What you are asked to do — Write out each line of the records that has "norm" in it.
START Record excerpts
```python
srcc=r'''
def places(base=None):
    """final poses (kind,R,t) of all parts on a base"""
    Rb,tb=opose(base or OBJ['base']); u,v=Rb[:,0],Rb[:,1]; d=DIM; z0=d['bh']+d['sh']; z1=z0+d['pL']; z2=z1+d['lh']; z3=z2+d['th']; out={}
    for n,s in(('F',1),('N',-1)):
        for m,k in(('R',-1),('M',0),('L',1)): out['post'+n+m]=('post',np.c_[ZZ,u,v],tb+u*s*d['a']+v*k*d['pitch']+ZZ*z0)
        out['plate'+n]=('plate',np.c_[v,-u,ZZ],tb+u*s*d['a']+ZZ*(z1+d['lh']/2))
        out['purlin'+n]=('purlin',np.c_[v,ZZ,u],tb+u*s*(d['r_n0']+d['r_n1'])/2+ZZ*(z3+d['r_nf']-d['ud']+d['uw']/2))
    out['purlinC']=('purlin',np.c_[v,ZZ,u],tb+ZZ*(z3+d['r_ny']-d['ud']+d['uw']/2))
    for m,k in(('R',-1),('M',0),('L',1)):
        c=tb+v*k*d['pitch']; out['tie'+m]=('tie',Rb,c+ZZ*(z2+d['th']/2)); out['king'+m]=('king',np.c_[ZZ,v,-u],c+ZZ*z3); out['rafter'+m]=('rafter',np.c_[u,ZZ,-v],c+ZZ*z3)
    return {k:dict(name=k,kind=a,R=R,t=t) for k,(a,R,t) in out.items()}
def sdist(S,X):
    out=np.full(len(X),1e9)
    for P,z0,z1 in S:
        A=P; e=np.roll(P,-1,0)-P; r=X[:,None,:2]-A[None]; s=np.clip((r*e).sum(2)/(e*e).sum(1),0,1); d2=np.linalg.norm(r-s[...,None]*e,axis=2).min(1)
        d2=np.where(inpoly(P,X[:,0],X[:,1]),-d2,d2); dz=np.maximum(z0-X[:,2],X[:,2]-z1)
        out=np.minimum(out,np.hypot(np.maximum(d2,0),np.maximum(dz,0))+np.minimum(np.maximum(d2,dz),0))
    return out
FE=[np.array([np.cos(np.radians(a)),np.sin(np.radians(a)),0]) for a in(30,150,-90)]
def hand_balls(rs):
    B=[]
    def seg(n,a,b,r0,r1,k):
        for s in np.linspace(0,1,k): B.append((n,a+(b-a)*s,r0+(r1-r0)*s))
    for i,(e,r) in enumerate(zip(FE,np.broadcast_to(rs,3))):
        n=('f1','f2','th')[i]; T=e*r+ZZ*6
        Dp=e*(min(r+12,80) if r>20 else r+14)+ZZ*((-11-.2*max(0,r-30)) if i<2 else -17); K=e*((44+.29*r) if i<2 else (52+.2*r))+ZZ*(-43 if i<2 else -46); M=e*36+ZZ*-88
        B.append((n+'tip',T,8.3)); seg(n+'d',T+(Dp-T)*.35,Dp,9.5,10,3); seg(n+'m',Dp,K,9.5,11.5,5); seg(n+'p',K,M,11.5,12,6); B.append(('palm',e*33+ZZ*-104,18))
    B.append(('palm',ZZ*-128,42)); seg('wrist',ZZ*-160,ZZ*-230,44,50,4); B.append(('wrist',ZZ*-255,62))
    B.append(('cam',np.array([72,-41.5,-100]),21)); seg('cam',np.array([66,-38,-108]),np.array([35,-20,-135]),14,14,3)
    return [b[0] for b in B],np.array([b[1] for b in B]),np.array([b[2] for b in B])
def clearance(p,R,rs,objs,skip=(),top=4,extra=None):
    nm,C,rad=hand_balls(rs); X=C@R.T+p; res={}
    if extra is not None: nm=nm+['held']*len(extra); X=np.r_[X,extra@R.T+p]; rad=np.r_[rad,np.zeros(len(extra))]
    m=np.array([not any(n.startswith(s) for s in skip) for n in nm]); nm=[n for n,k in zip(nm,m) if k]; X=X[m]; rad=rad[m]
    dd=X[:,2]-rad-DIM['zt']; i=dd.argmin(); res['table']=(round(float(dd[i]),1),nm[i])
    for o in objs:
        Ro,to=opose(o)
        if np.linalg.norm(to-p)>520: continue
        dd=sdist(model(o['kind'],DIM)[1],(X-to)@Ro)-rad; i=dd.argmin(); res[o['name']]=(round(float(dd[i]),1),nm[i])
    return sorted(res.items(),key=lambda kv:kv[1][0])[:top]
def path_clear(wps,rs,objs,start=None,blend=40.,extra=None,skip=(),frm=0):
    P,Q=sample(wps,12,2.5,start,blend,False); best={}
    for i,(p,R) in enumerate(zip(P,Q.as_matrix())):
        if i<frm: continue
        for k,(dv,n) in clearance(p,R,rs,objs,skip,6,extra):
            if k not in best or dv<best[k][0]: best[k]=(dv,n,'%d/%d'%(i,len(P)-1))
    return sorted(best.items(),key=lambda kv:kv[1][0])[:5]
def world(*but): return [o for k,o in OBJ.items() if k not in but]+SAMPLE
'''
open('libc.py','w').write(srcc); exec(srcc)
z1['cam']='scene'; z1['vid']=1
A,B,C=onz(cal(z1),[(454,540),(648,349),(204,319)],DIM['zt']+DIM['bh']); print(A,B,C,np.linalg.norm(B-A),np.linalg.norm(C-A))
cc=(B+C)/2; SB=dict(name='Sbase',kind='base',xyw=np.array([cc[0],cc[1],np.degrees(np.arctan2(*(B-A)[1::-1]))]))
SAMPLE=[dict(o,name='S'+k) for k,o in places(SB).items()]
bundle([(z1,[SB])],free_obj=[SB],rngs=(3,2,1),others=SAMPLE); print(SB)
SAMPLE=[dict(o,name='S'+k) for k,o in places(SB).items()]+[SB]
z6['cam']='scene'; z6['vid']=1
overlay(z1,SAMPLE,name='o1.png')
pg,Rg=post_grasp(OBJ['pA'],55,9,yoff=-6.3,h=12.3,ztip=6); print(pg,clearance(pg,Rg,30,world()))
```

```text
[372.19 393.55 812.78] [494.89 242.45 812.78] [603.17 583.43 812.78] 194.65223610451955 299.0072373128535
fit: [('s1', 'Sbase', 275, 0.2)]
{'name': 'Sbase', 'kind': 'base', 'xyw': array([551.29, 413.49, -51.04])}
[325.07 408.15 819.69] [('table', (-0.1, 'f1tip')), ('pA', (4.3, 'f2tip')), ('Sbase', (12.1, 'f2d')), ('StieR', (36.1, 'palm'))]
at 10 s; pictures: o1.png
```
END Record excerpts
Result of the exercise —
        A=P; e=np.roll(P,-1,0)-P; r=X[:,None,:2]-A[None]; s=np.clip((r*e).sum(2)/(e*e).sum(1),0,1); d2=np.linalg.norm(r-s[...,None]*e,axis=2).min(1)
        if np.linalg.norm(to-p)>520: continue
A,B,C=onz(cal(z1),[(454,540),(648,349),(204,319)],DIM['zt']+DIM['bh']); print(A,B,C,np.linalg.norm(B-A),np.linalg.norm(C-A))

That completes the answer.